Final Frontiers of the Polio Eradication Endgame

Ananda S. Bandyopadhyay; Grace R. Macklin


Curr Opin Infect Dis. 2020;33(5):404-410. 

In This Article

Abstract and Introduction


Purpose of Review: Focusing on the key developments since January 2019, this review aims to inform policymakers and clinical practitioners on the latest on evolving global polio epidemiology and scientific advancements to guide strategies for eradication.

Recent Findings: An upsurge in wild poliovirus type 1 cases in Pakistan and Afghanistan and an expansion of type 2 circulating vaccine-derived poliovirus transmission in multiple countries threaten the remarkable progress made over past several decades by the global eradication program. These challenges have also spurred innovation on multiple fronts, including earlier detection, enhanced environmental surveillance and safer and more affordable vaccine options.

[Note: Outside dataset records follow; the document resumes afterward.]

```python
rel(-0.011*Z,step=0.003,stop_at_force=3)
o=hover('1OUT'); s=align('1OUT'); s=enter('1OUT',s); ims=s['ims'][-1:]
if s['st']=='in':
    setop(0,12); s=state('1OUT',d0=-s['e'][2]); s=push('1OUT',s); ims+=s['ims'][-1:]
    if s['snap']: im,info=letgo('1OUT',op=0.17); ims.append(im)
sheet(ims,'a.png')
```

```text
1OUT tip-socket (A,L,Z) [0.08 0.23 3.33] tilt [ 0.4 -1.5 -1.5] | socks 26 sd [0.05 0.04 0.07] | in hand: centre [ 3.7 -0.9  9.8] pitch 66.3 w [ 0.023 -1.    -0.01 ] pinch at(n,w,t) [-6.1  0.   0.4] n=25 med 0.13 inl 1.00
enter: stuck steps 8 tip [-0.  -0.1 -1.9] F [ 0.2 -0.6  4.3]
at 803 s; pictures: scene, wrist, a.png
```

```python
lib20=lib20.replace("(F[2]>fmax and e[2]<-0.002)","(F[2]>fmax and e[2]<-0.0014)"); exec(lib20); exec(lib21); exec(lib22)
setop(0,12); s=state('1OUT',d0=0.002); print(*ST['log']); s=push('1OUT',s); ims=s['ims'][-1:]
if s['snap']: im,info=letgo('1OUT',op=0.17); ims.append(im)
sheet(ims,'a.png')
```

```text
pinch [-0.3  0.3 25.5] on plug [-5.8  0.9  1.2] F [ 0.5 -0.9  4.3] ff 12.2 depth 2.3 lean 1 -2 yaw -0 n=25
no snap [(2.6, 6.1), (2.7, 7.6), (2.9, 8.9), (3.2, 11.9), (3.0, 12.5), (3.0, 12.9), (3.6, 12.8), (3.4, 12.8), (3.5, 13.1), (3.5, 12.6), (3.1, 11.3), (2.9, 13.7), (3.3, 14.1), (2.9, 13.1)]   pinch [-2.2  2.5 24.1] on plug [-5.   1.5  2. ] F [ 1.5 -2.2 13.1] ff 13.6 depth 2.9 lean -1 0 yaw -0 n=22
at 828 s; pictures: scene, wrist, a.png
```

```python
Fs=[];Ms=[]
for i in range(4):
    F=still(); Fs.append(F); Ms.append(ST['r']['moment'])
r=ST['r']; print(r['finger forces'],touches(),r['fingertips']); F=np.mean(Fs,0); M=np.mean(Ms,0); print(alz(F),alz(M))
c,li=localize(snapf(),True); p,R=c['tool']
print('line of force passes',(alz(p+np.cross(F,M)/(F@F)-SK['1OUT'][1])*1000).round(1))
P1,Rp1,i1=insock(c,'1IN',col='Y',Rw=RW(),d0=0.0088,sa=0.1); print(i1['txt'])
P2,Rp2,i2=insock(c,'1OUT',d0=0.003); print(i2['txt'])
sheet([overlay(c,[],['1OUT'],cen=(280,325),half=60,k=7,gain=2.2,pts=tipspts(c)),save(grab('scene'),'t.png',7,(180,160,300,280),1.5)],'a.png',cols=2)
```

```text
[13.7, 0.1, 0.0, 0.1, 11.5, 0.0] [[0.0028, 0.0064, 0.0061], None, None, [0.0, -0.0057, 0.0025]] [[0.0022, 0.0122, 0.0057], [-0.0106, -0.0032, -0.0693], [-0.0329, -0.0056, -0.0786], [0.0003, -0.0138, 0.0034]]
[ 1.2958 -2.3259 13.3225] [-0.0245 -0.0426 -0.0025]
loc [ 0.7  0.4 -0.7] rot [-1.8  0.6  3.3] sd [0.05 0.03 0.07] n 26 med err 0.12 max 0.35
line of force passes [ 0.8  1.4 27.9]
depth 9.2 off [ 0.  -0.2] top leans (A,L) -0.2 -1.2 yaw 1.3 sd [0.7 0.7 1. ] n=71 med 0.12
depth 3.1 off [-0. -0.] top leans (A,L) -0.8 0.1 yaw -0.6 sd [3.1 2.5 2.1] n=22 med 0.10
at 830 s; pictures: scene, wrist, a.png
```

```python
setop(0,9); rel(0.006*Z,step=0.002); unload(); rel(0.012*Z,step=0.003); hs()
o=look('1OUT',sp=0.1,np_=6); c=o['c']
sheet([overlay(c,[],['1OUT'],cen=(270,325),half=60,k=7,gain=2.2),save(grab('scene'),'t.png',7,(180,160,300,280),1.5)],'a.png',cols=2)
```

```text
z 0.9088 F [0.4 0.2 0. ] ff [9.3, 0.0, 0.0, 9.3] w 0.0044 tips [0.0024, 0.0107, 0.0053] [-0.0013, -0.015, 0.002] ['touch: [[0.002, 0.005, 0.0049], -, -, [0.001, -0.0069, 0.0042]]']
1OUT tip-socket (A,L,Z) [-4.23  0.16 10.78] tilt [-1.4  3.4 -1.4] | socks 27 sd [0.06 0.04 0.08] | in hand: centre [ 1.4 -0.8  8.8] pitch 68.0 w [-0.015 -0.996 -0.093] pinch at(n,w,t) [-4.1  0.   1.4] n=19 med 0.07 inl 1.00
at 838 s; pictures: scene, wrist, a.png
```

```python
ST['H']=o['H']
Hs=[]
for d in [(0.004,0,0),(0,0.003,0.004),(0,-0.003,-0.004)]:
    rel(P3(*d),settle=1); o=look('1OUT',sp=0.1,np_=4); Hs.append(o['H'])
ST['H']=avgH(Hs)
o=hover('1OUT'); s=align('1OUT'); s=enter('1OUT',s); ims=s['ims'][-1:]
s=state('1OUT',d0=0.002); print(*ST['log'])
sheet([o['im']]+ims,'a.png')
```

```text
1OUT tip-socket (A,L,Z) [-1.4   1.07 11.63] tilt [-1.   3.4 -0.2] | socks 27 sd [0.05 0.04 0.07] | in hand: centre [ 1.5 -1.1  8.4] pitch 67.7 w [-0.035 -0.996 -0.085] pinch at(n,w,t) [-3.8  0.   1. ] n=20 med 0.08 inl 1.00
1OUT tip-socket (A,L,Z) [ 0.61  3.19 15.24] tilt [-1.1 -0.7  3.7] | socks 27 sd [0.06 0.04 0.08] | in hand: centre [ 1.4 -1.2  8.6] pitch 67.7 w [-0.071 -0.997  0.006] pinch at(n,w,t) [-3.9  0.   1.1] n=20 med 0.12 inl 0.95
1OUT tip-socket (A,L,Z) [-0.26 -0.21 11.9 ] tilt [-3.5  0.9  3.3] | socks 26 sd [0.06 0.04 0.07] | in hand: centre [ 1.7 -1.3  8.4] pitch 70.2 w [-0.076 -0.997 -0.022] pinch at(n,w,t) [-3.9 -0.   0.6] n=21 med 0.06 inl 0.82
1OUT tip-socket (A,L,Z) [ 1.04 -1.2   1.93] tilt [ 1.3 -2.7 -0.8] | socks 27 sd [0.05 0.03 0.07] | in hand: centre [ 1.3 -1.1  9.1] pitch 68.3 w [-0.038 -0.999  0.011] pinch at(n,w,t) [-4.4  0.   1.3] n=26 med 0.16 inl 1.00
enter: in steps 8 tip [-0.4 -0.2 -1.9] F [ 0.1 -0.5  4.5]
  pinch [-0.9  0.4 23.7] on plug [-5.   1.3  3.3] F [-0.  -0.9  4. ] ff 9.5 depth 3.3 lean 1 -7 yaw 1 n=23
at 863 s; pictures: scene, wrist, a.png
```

Summary: A concerted effort to adapt program strategies to address context-specific challenges and continued focus on innovations to enhance detection and response capabilities will be the key to achieve and sustain eradication of all types of polioviruses.


Four decades since its certification of eradication, smallpox remains the only human disease to be eradicated. Two decades from its original target date, polio eradication continues to remain enticingly close to the finish line. The overall disease incidence of polio has been reduced by 99.9% from the time the global polio eradication initiative (GPEI) was launched in 1988. Two of the three wild types of polio have been certified eradicated, with only wild polio virus type 1 (WPV1) circulating in two countries – Pakistan and Afghanistan.[1] However, WPV1 transmission in these two countries intensified in recent years, with number of paralyzed children from WPV1 five times higher in 2019 compared with 2018, a concerning setback from the consistent decline in disease incidence over the past decade (Figure 1). In addition, circulating vaccine-derived poliovirus (cVDPV) transmission is rapidly spreading with outbreaks reported from nearly 20 countries from four different WHO Regions (African, Eastern Mediterranean, South-east Asian, and Western Pacific) (Figure 2).[2,3] Moreover, the coronavirus disease-2019 (COVID-19) pandemic has resulted in temporary suspension of supplementary immunization activities (SIAs) in polio-infected countries since early 2020 leading to a heightened risk of further spread of poliovirus in the coming months.[4]

Figure 1.

(a) Use of different oral poliovirus vaccines in outbreak response over time. (b) Incidence of poliomyelitis cases from wild poliovirus and circulating vaccine-derived poliovirus, January 2000 – June 2020. *Cases for 2020 are those in the period 01 January to 01 June only. Data as of 03 June 2020. bOPV, bivalent oral polio vaccines; mOPV, monovalent OPV; nOPV, novel OPV; tOPV, trivalent OPV.

Figure 2.

Countries with reported poliomyelitis cases from wild poliovirus and circulating vaccine-derived poliovirus, 01 January 2019 – 01 June 2020. Data as of 03 June 2020.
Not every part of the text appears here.